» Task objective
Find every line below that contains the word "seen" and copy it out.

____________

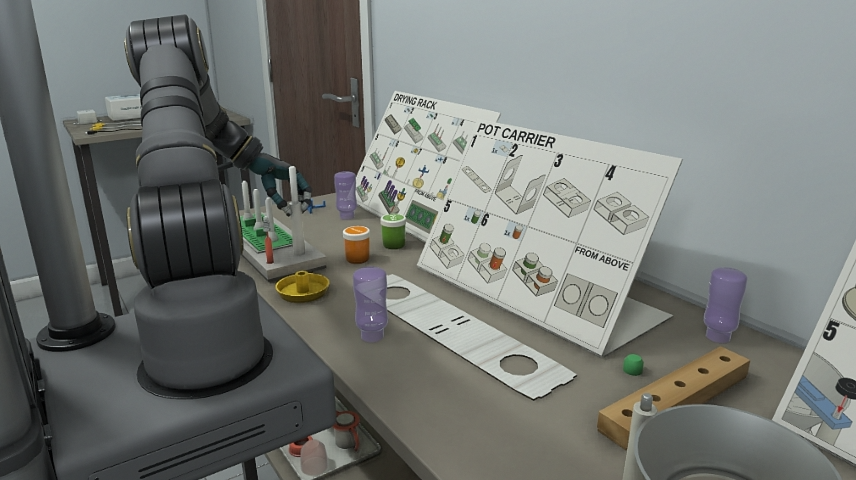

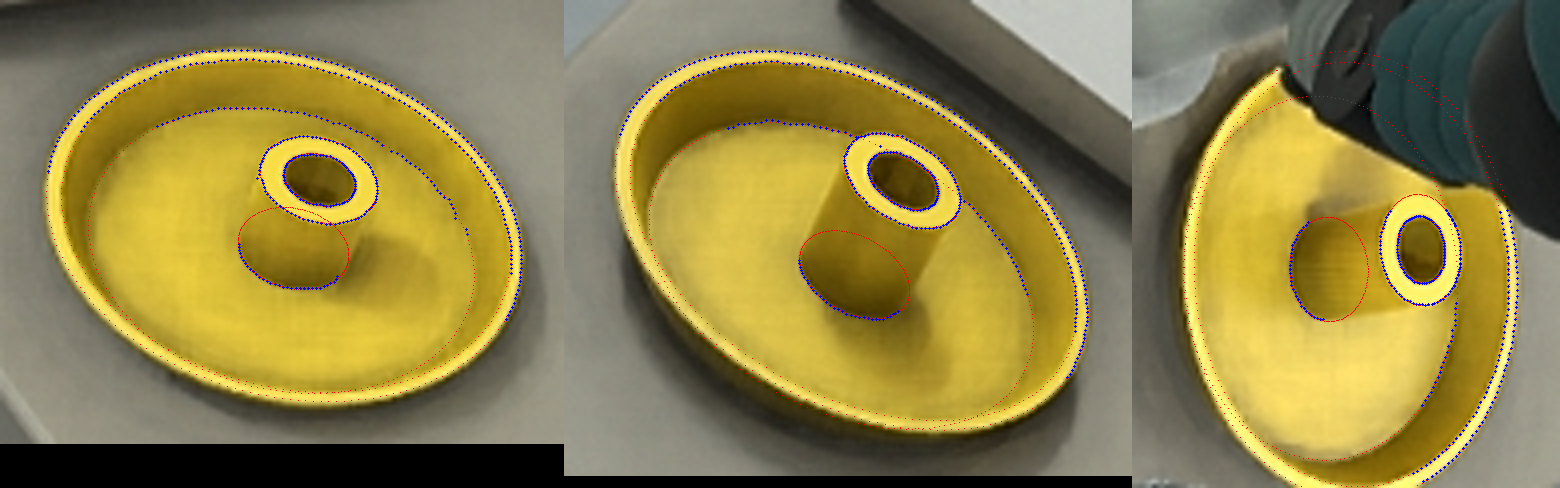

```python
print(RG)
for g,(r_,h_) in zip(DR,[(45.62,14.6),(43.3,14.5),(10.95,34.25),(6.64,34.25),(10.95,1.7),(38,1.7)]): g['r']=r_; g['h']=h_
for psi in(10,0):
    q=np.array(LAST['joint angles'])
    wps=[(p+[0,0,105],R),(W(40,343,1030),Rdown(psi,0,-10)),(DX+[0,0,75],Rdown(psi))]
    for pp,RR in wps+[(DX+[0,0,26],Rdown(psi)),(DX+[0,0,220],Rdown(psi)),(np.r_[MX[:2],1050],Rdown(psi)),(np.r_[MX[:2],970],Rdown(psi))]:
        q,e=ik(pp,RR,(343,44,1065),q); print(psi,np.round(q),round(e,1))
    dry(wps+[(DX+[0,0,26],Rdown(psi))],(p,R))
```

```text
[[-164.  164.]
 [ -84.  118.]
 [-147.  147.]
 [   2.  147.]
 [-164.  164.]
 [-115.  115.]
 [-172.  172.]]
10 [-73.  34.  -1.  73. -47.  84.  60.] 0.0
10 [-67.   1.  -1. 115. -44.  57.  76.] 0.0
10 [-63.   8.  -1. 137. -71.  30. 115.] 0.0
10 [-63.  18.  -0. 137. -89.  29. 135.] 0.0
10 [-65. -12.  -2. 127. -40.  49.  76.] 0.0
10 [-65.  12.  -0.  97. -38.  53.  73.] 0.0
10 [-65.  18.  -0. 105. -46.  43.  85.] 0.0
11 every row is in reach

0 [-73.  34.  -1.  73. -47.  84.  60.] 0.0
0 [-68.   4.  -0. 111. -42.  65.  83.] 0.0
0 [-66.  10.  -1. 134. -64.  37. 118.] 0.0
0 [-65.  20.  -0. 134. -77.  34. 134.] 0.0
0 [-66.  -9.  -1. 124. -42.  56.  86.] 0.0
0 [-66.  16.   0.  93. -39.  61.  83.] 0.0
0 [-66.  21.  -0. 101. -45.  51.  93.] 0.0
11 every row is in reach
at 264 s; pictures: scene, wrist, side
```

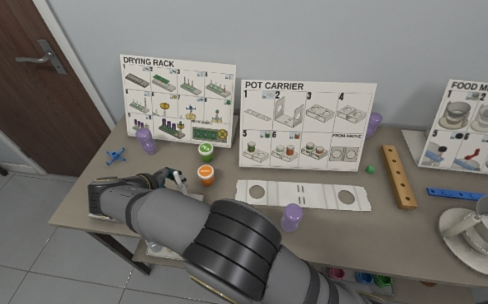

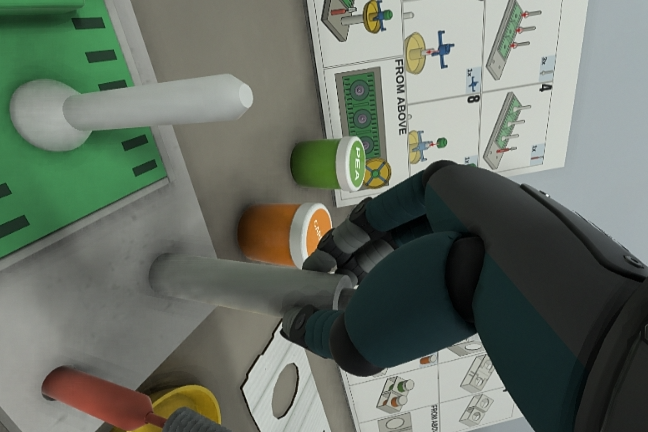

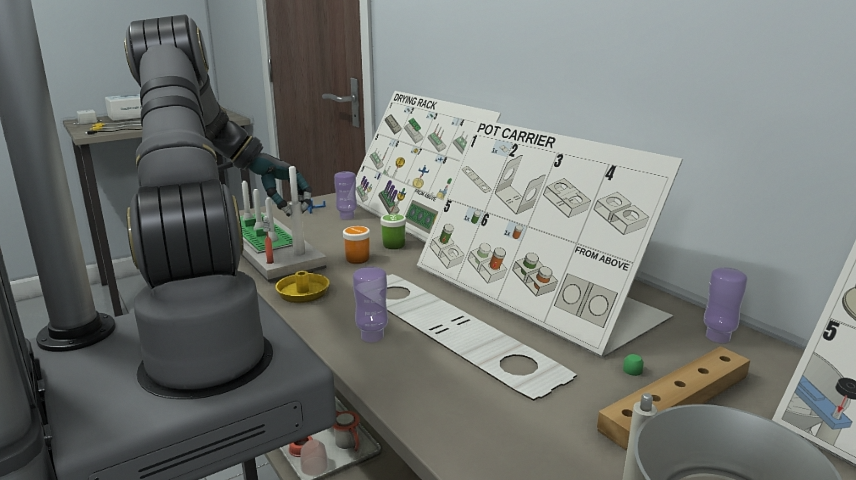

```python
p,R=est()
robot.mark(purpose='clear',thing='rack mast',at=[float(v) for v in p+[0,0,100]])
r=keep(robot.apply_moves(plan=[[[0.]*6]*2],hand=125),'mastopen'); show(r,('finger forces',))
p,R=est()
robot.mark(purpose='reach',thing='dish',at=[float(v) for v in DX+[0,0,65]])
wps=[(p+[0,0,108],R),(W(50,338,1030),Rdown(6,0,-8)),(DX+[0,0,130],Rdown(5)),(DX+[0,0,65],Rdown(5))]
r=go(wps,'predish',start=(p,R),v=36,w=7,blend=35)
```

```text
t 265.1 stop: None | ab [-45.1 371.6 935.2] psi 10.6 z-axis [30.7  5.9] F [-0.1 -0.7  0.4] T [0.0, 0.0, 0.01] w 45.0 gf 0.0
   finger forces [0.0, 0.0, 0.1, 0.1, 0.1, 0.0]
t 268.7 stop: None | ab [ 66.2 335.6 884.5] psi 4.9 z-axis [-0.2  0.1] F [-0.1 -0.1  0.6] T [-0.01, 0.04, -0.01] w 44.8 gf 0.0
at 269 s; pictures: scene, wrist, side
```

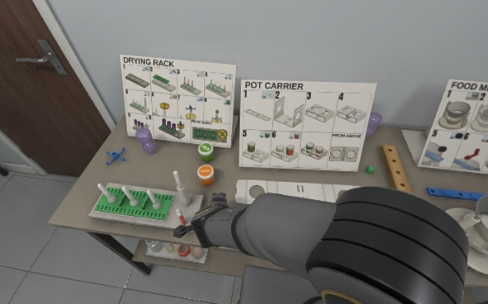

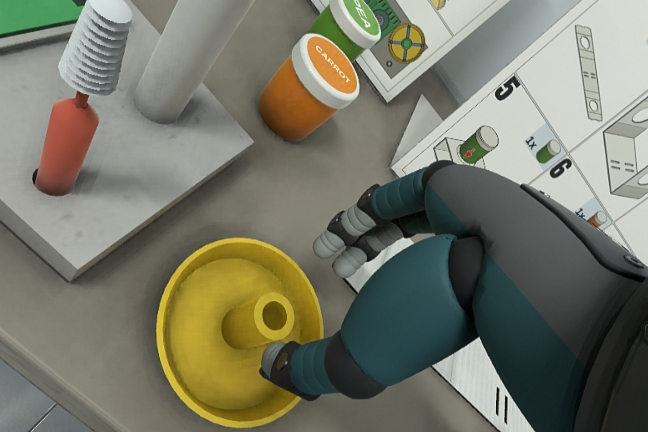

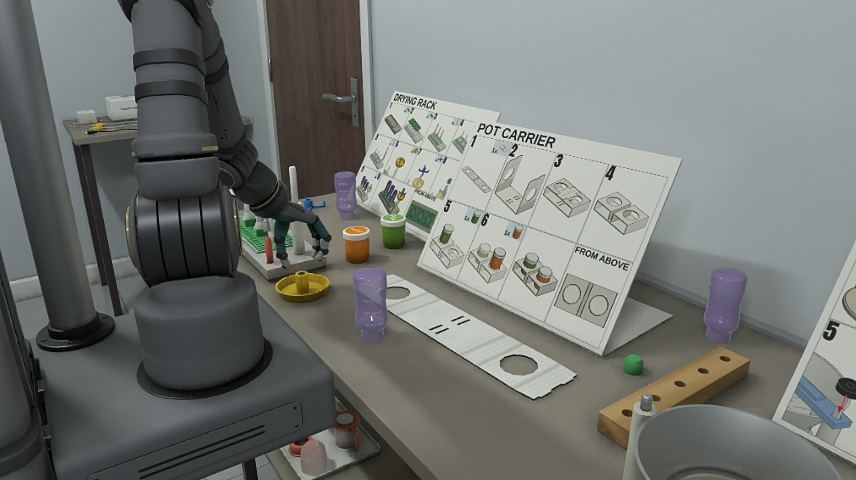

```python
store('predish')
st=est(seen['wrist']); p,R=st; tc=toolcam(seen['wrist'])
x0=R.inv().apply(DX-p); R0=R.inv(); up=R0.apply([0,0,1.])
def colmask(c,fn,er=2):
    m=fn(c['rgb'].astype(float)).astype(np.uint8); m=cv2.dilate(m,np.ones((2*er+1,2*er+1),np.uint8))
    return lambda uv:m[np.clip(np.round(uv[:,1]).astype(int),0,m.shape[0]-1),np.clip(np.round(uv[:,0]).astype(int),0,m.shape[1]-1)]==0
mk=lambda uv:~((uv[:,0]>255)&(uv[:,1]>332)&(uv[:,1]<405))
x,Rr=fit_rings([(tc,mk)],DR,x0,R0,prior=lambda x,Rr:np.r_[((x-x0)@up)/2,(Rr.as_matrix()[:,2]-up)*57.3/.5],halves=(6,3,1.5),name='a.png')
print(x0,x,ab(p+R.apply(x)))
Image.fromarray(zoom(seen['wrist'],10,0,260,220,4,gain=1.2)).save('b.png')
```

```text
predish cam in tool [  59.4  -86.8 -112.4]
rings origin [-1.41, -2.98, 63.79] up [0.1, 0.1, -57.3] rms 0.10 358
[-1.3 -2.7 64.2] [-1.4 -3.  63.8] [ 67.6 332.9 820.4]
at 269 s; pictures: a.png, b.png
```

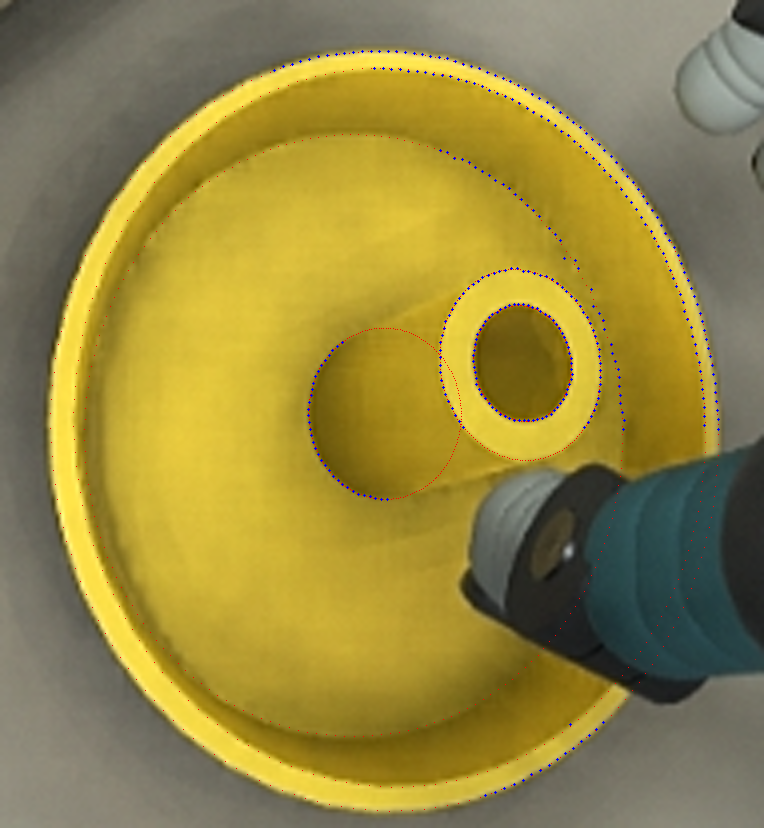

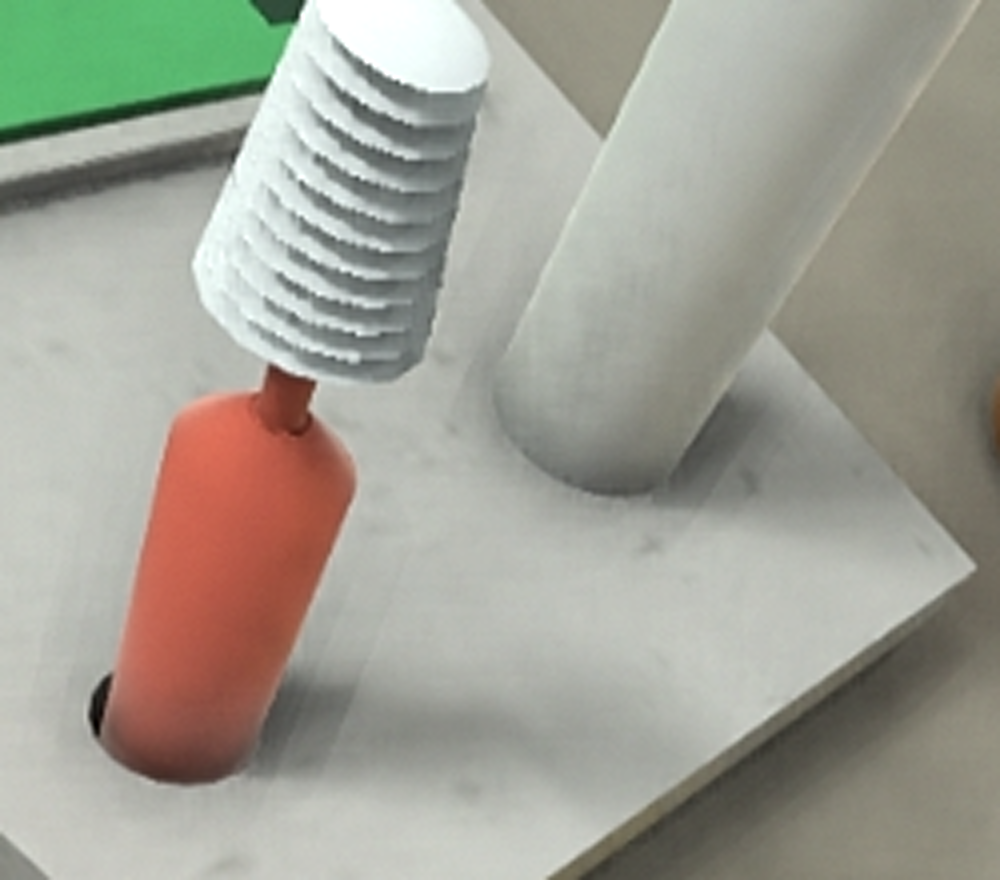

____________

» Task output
st=est(seen['wrist']); p,R=st; tc=toolcam(seen['wrist'])
Image.fromarray(zoom(seen['wrist'],10,0,260,220,4,gain=1.2)).save('b.png')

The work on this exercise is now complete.